Kenyataan itu dibuktikan dengan banyak peserta didik yang lulus dengan nilai bagus namun tak memiliki kesiapan bekerja. Di sisi lain, tak sedikit anak yang tidak memiliki nilai tes namun justru sukses dalam hidupnya.
Salah satu contohnya adalah Ahmadi. Keterbatasan pendidikan bukan menjadi penghalang bagi Ahmadi, pengusaha jasa angkutan perairan sungai di Pontianak, Kalimantan Barat dalam meraih sukses. Pria yang tak bisa membaca dan menulis ini memiliki 20 set kapal angkut. Tiap set berupa 1 unit kapal tongkan dan 1 unit Tugboat atau kapal tunda.
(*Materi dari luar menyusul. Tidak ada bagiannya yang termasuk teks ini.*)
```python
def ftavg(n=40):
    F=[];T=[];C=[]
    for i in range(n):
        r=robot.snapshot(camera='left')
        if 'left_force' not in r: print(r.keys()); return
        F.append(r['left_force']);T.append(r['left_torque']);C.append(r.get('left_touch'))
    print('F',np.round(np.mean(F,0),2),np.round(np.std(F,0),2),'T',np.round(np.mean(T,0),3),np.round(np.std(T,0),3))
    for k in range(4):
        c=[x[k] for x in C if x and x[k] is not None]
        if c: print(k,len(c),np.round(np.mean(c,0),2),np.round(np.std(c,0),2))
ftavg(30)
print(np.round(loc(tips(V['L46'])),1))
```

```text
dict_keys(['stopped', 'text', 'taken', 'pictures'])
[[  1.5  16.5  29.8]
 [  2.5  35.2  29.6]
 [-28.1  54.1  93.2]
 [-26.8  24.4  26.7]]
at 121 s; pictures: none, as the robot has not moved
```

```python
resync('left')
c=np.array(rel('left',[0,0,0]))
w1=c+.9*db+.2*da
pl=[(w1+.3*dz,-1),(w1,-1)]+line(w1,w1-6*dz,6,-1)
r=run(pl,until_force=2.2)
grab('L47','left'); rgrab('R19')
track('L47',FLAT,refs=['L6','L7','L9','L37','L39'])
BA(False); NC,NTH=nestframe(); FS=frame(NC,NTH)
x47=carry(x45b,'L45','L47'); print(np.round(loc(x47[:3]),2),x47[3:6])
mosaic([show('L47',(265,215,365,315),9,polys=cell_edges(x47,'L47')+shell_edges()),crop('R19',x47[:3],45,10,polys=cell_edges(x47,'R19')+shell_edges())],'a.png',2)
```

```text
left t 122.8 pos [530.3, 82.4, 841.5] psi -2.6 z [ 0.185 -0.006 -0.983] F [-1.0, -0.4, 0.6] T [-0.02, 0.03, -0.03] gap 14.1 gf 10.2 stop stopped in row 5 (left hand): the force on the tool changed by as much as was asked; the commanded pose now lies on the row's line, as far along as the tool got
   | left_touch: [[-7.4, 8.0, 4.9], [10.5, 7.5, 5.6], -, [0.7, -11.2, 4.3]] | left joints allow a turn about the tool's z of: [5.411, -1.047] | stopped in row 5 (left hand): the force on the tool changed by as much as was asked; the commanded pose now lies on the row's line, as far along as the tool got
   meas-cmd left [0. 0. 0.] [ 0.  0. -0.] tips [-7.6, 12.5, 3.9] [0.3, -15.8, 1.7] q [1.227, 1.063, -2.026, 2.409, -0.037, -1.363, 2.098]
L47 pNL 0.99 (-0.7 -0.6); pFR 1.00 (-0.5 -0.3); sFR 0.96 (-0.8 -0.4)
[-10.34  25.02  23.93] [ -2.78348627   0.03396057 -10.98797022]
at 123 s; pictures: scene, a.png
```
Ketika masih kecil, Ahmadi ikut bersama orangtuanya yang bertugas di daerah pelosok dan belum ada fasilitas sekolah. Kondisi ini membuatnya tidak sempat mencicipi bangku sekolah. Saat usianya 12 tahun, pria ini sudah akrab dengan dunia pelayaran. “Pada usia tersebut saya sudah memulai profesi sebagai anak buah kapal (ABK). Sejak itu saya merasakan, pelayaran adalah jalan hidup saya,” papar Ahmadi. Pemuda ini nampaknya tak segan belajar dan mencoba. Selain menjalani profesinya sebagai anak buah kapal, Ahmadi juga mencoba mengemudikan kapal.
Kesuksesan mengelola usaha mencerminkan sesungguhnya Ahmadi mengantungi kecerdasan yang mumpuni. Sebab, mengelola usaha itu bukan hal mudah. Menyangkut banyak aspek yang komplek. Membutuhkan banyak aspek kecerdasan.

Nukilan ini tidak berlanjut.